At this very moment, these memories activate old feelings that you felt back in time – such as fear – and your body starts reacting accordingly (with sweat, localised pain, irregular breathing, accelerated heart beat and suchlike).
That’s it! The “What if?” questioning begins to overwhelm your thoughts. “What if I start stuttering? What if everybody notices that I’m insecure? What if they think that I’m making no sense?”
Many of these thoughts may not even reach your awareness and actually happen irrationally and out of your control.
What’s happening now is that you are being anxious about your anxiety. You are there, in front of people staring at you. They all have poker faces waiting for you to say something and all you can think of is that your body and your thoughts are out of control.
To make it worse, you don’t even really know why you are anxious – because rationally you know it’s all in your mind, that most people around you won’t even notice what’s happening inside you.
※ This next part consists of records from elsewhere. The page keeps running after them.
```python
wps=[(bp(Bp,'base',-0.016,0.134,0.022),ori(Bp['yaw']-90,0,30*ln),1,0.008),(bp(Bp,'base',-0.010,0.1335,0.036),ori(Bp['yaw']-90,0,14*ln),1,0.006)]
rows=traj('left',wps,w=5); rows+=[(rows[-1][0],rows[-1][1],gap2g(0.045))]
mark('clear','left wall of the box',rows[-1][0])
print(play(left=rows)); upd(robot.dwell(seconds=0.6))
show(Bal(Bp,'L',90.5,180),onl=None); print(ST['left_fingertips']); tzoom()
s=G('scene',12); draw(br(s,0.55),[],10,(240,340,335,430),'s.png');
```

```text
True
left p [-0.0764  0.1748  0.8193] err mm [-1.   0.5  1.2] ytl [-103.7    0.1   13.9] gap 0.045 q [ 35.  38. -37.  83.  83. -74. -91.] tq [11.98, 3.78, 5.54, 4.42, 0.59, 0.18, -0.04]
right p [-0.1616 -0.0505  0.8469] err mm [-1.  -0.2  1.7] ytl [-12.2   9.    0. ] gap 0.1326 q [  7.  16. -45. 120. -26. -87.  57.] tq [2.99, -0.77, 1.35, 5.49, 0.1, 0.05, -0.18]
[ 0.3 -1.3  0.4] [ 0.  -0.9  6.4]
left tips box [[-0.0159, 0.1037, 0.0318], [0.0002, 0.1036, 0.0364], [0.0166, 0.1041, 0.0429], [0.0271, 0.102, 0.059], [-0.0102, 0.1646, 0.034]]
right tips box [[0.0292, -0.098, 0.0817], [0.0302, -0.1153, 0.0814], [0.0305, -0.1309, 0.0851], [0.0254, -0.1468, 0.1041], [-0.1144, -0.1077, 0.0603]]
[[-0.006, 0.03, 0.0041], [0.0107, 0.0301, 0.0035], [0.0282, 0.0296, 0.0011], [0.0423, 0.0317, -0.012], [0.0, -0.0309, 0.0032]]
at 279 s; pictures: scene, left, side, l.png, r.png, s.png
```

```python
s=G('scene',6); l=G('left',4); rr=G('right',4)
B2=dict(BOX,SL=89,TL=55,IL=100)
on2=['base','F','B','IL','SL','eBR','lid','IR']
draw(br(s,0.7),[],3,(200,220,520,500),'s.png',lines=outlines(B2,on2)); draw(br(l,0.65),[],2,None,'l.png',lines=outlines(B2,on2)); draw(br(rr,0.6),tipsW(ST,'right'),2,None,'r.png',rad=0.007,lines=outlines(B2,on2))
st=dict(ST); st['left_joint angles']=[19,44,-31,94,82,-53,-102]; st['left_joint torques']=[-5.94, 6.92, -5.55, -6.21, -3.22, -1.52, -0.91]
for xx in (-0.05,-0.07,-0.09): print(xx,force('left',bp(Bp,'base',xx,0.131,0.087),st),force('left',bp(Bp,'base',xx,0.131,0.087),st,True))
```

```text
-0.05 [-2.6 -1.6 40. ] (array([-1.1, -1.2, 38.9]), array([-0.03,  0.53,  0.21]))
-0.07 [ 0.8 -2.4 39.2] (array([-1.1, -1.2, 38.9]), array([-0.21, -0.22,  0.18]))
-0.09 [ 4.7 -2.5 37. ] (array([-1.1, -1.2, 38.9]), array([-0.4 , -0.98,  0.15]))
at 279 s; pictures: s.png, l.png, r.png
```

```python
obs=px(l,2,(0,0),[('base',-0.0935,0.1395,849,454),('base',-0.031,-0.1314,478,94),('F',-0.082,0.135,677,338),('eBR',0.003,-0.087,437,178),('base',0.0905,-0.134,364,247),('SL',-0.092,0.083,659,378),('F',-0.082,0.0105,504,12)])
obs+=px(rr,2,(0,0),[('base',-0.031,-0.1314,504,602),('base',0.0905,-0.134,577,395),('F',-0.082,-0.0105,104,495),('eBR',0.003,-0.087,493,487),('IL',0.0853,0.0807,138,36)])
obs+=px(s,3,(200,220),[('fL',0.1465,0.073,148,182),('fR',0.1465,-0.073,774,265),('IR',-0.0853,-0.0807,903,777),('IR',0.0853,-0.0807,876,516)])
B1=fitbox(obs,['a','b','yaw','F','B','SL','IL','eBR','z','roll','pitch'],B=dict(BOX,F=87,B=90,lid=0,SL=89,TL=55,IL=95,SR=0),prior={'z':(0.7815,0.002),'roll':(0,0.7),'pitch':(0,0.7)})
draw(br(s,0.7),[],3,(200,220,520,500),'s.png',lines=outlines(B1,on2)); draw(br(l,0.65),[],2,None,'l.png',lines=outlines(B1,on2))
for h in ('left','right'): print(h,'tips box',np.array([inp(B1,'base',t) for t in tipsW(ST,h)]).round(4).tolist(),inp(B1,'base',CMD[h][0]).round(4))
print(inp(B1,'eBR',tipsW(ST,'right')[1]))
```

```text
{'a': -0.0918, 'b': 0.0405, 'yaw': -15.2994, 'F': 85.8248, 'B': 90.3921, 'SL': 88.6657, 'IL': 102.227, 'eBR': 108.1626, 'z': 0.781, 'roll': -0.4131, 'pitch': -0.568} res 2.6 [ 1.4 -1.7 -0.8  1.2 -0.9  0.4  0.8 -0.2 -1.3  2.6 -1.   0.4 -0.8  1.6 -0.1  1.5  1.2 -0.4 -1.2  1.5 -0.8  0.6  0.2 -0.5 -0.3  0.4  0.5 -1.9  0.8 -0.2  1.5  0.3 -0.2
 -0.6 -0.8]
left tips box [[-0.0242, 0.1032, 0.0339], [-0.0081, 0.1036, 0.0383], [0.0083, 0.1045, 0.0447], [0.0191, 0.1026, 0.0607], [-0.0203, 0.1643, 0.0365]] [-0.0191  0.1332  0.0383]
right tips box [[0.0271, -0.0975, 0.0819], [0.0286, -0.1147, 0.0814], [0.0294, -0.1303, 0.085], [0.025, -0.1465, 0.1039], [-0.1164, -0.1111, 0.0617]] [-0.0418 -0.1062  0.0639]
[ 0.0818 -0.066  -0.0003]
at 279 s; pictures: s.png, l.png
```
Some techniques for when social anxiety strikes
Although it’s always advisable to seek the advice of a mental health professional if you suspect your anxiety goes beyond a tolerable level, there are some techniques to regain your balance when experiencing anxiety in social situations.
› Breathe and talk slowly
You need to consciously slow down and reduce your breathing, try to take deeper breaths.
› Focus on the here-and-now
You are focusing too much on how you feel, your worries about what could happen or how you might come across. Train your attention and focus, for example on something, even an object in the room, that has no emotional value.
› Find a mantra
Make up an empowering motto for yourself and repeat it in your mind like a mantra. It will make you feel better. For example, “My anxiety does not control me. I control it!”
Working towards a lasting change
In the long run, you should take some time to understand what your emotions are trying to tell you. Your emotions are the mirror of your needs.
Therefore if you feel anxious, there is probably a need that you are not fulfilling. Try to keep a question checklist:
› Is there a realistic reason to believe something is wrong?
› What is the evidence that something is wrong?
› Is there a chance that you are blowing this out of proportion?
Above all, increase your tolerance to uncertainties. Trying to increase certainty decreases tolerance of uncertainty and only serves to increase worry. Increasing your tolerance to uncertainty, on the other hand, will help to decrease your worries.
First, you will need to identify your personal reactions to uncertainty. Make a list and then choose to perform certain actions that will help you to gradually increase your tolerance of uncertainty.
This is called exposure to uncertainty. One last tip: begin with actions that are not too difficult for you to perform.
You can overcome anxiety
Whether you find a solution by yourself, or you seek the assistance of a health professional, you can definitely lessen your anxiety. However it will take time and effort.
Most important is that you recognise that you have a problem and are prepared to do something about it. Once you have acknowledged these factors then you have already made the first step in working through your anxiety.